Mai stata buonaNaomi Campbell non è Ferragni, e se ne fotte della tirannia dell’intimità

La modella britannica è al centro di un caso ben più grave di quello dell’influencer italiana, ma non subirà le stesse conseguenze perché, nell’epoca in cui si mostrano le proprie fragilità, farà sua la lezione di Elisabetta II, e continuerà a fatturare

AP/Lapresse

Per spiegare perché l’inciampo di Naomi Campbell è probabile non divenga il declino di Chiara Ferragni, è necessario partire da Boris Johnson. Anzi no, da Kate Middleton. Anzi no, da Teri Hatcher.

Nell’aprile del 2006, “Desperate Housewives” è alla fine della seconda stagione, ed è il prodotto televisivo del momento in un modo che è difficile da far capire a chi sappia leggere il mondo solo con gli strumenti di due decenni dopo, quando di prodotti televisivi del momento ce ne sono una cinquantina l’anno.

È la serie di cui tutti vogliono parlare in un universo in cui la tv si guarda in tv, in cui lanciare gli spaghetti contro il muro (cioè: provarle tutte, e farsi il segno della croce in attesa che qualcosa attecchisca) non è ancora il modello industriale delle piattaforme (le piattaforme nel 2006 non esistono: eravamo felici e non lo sapevamo), in cui una serie poteva fare di te una star.

Solo che “Desperate Housewives” è una serie corale, e a Teri Hatcher non basta la copertina del maggio 2005, quella in cui era insieme alle altre quattro. Teri Hatcher per una copertina da sola è disposta a tutto. Anche a dire che – che cosa disse, pur d’avere la copertina?

Per scoprirlo (disse che l’avevano molestata da piccola) sono dovuta andare a leggere un’intervista che feci a Graydon Carter, allora direttore dell’unico Vanity Fair esistente (quello americano), che definì quello il suo «periodo da tabloid», aggiungendo «non ho giustificazioni, se non che è impossibile non prendere mai decisioni stupide».

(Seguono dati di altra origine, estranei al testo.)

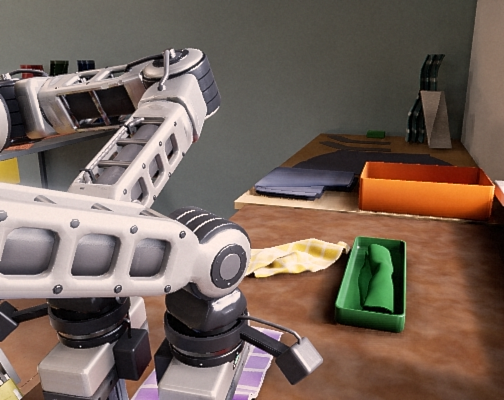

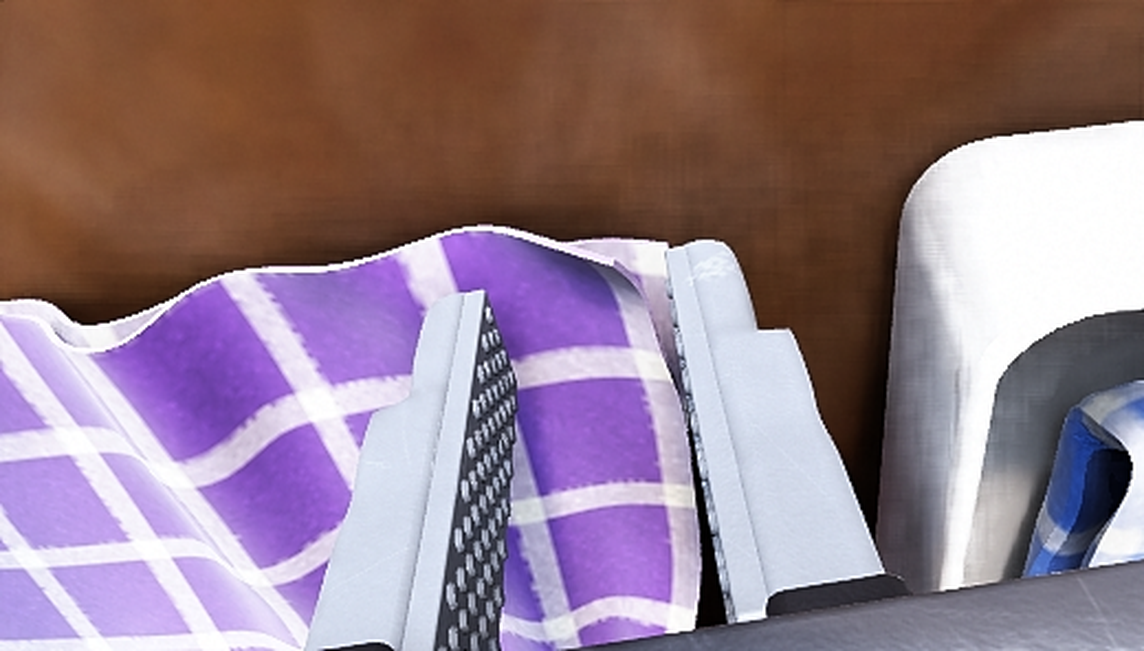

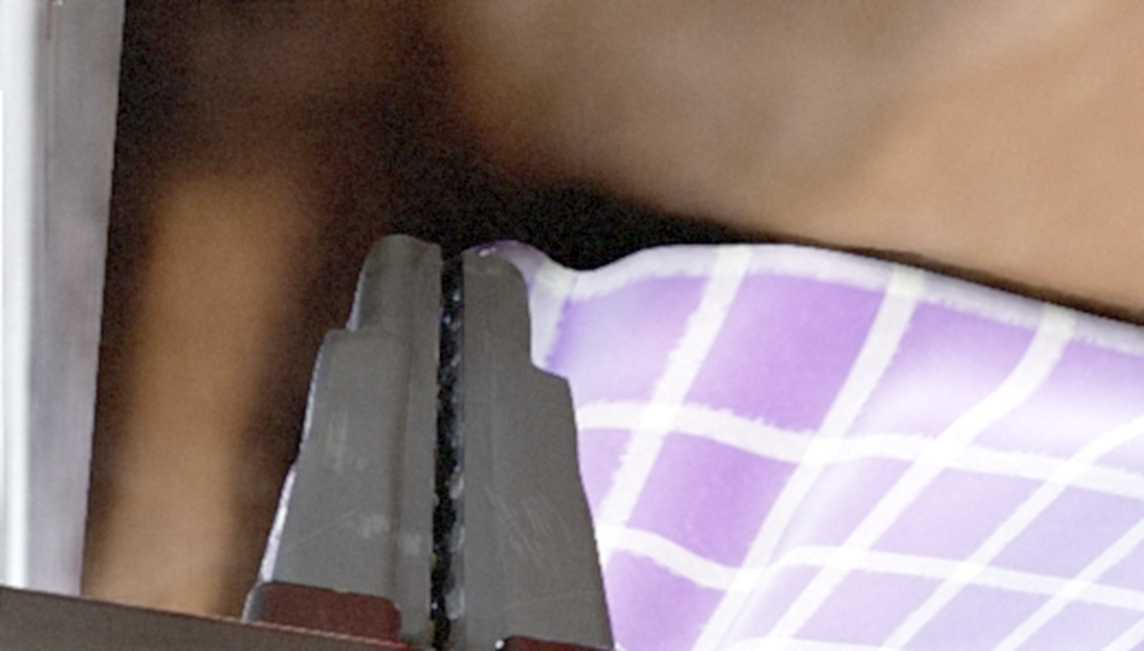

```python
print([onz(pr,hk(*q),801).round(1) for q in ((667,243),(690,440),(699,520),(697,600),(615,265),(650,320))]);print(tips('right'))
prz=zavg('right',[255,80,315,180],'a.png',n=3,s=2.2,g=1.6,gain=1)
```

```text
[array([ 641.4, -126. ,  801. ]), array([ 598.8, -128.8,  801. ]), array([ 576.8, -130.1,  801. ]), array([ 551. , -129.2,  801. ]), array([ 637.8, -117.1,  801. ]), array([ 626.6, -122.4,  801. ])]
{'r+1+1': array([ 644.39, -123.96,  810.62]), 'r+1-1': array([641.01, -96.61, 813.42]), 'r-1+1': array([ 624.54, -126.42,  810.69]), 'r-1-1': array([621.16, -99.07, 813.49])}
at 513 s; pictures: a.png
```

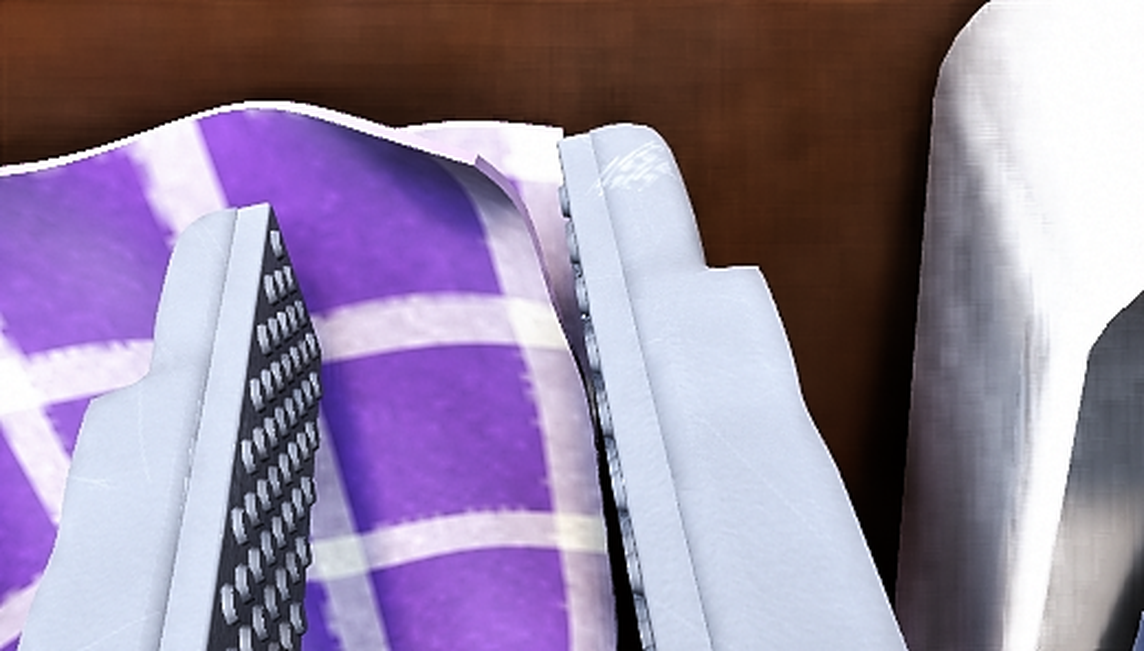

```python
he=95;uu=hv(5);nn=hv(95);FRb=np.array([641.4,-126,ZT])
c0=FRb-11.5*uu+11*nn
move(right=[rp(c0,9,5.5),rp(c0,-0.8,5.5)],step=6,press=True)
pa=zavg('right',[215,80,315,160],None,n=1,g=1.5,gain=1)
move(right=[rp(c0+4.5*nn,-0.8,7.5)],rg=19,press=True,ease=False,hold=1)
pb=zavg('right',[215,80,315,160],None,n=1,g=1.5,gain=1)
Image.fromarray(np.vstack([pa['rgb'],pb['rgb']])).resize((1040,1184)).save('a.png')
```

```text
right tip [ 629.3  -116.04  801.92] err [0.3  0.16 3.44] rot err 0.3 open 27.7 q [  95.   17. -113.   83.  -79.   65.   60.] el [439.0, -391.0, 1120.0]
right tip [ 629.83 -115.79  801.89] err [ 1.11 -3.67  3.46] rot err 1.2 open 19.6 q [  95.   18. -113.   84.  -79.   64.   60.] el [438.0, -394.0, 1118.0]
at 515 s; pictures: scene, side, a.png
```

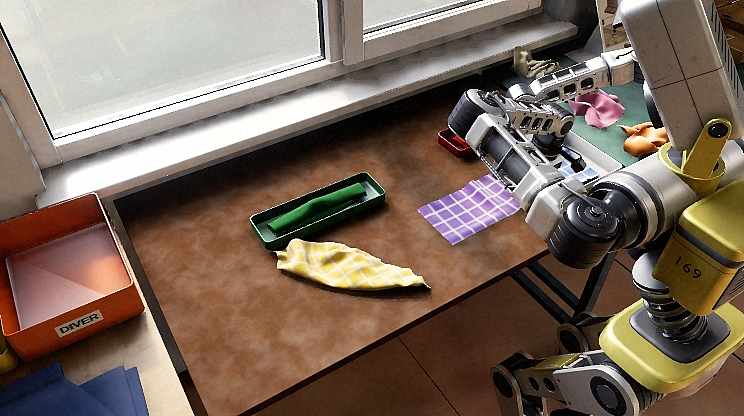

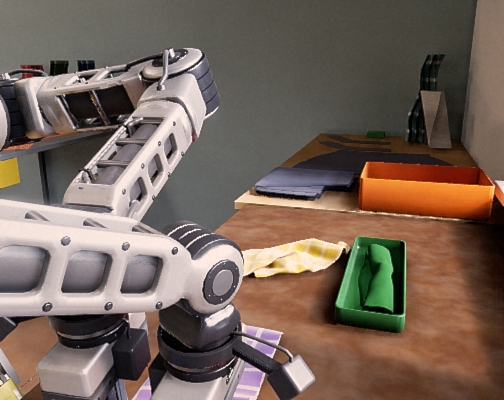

Mi sono dovuta rileggere perché, da quando con quella copertina a Teri Hatcher cominciò il giornalismo confessionale, il problema si è incancrenito e le confessioni d’ogni trauma sono pane quotidiano non solo per avere copertine ma anche interviste nelle pagine interne.

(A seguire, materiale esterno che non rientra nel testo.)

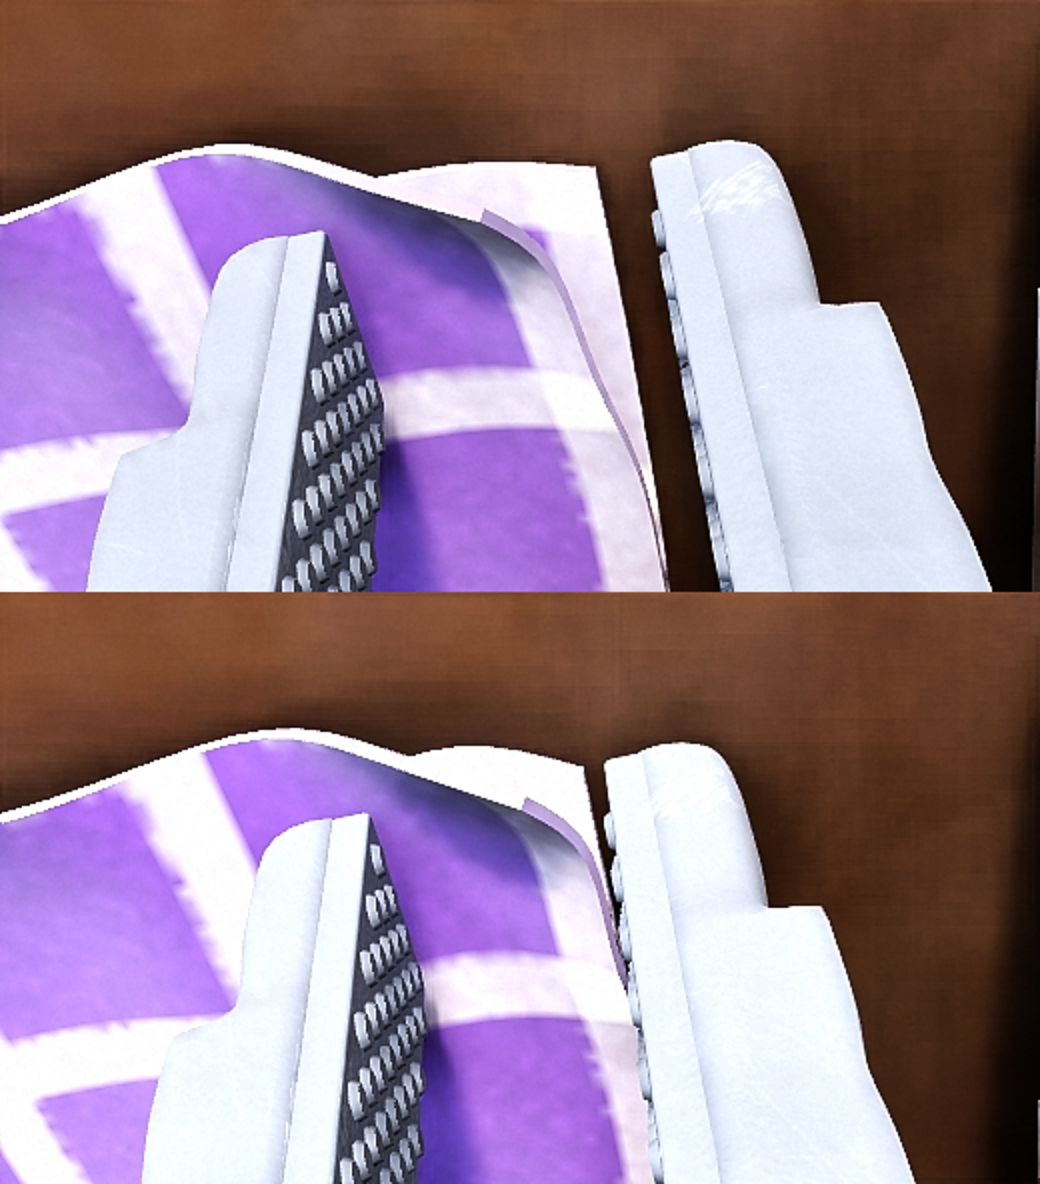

Ci sono molte più serie tv, canzoni, celebrità assortite che smaniano per farsi notare, e il modo migliore per farsi notare è raccontare le proprie fragilità. Vale tutto, da «io madre imperfetta che ho spesso la tentazione di soffocare mio figlio» (il cane no, se dici che vuoi uccidere il cane non simpatizza nessuno) a «io che da piccola avevo i brufoli e non mi sono mai ripresa dal trauma di non essere la più carina della scuola».

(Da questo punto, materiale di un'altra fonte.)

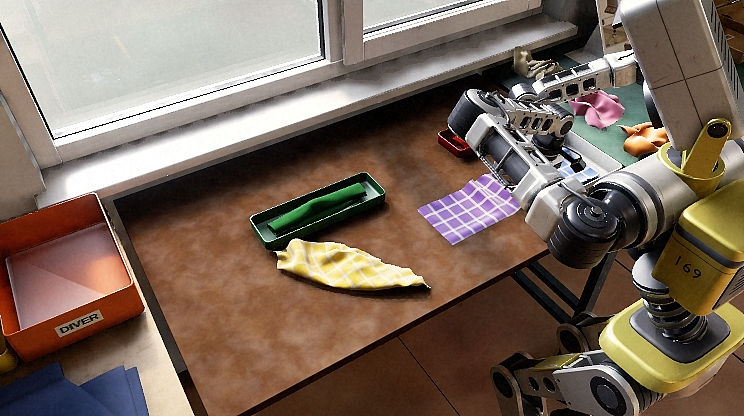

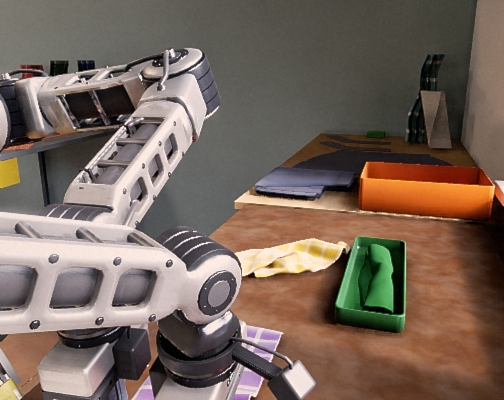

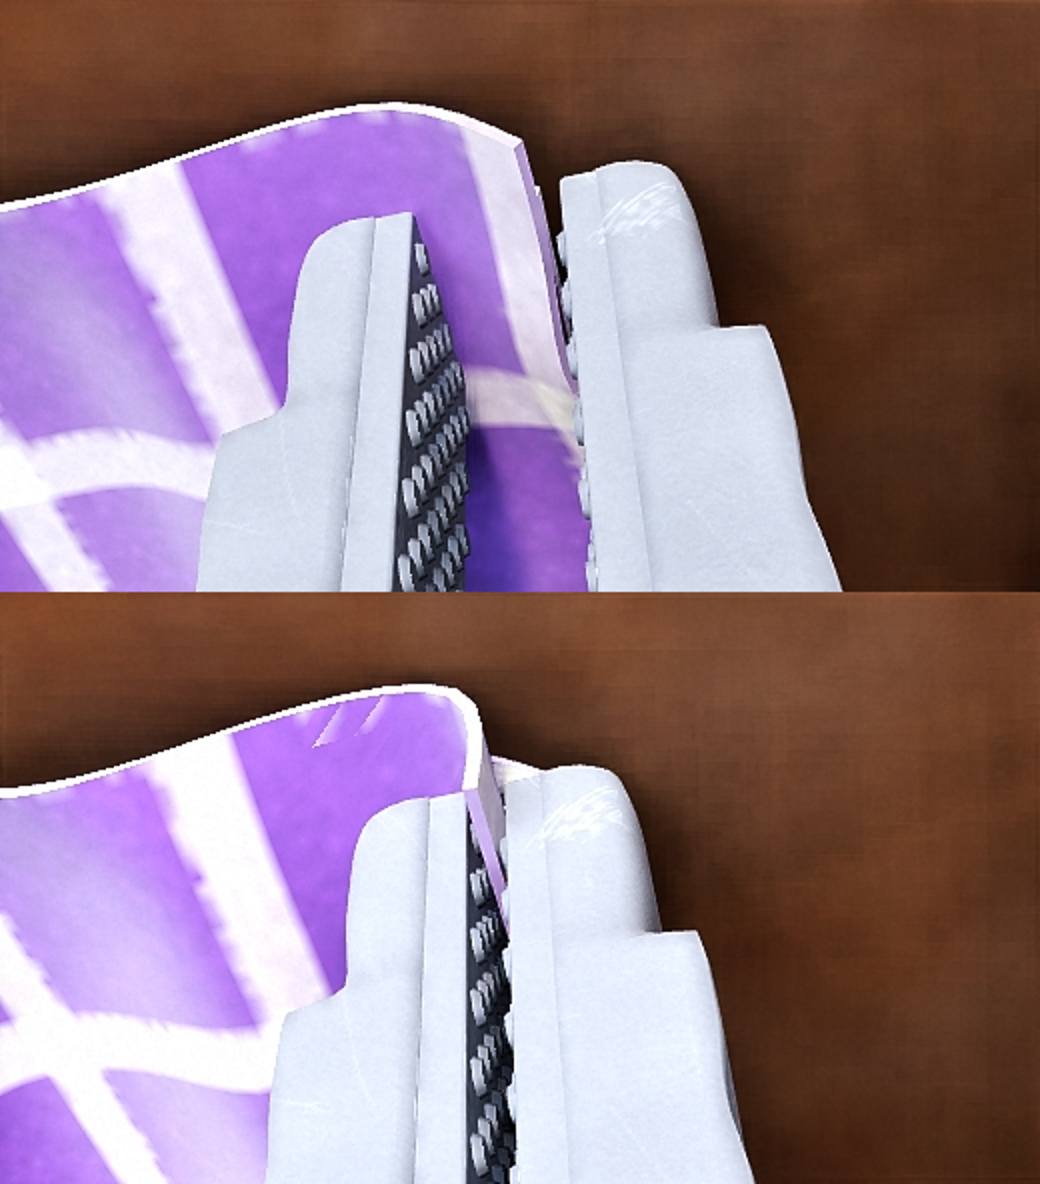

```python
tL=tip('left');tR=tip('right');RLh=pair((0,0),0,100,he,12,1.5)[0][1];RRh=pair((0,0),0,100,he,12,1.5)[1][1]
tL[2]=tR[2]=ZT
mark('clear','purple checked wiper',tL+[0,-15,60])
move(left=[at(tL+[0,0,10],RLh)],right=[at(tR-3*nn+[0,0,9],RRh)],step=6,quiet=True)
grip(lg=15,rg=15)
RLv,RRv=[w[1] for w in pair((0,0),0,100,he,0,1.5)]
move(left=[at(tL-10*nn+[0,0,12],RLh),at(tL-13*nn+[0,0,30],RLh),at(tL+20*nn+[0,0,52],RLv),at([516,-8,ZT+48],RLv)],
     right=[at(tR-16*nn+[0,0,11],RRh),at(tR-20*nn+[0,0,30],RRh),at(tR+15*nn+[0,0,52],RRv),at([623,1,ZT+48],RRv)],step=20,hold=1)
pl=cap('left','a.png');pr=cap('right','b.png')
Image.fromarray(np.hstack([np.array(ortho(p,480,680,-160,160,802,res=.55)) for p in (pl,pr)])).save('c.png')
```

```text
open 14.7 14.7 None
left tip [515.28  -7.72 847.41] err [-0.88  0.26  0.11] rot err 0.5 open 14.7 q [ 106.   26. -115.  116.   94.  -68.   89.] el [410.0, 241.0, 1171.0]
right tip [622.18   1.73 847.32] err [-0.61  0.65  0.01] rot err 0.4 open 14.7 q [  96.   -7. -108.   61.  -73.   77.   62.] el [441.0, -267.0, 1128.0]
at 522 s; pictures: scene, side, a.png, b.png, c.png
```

L’ho già detto un milione di volte: è l’epoca del consenso, non quella del talento. Non serve recitare in un film imperdibile: serve avere una storia strappacuore da raccontare. Un editorialista del Times, James Marriott, ha trovato, rendendomi verde per l’invidia, la definizione perfetta quando Kate Middleton ha pubblicato il video sulla fine della chemioterapia: la tirannia dell’intimità. (L’ha trovata nel “Declino dell’uomo pubblico” di Richard Sennett, mica se l’è inventata, ma sono invidiosa anche delle citazioni giuste).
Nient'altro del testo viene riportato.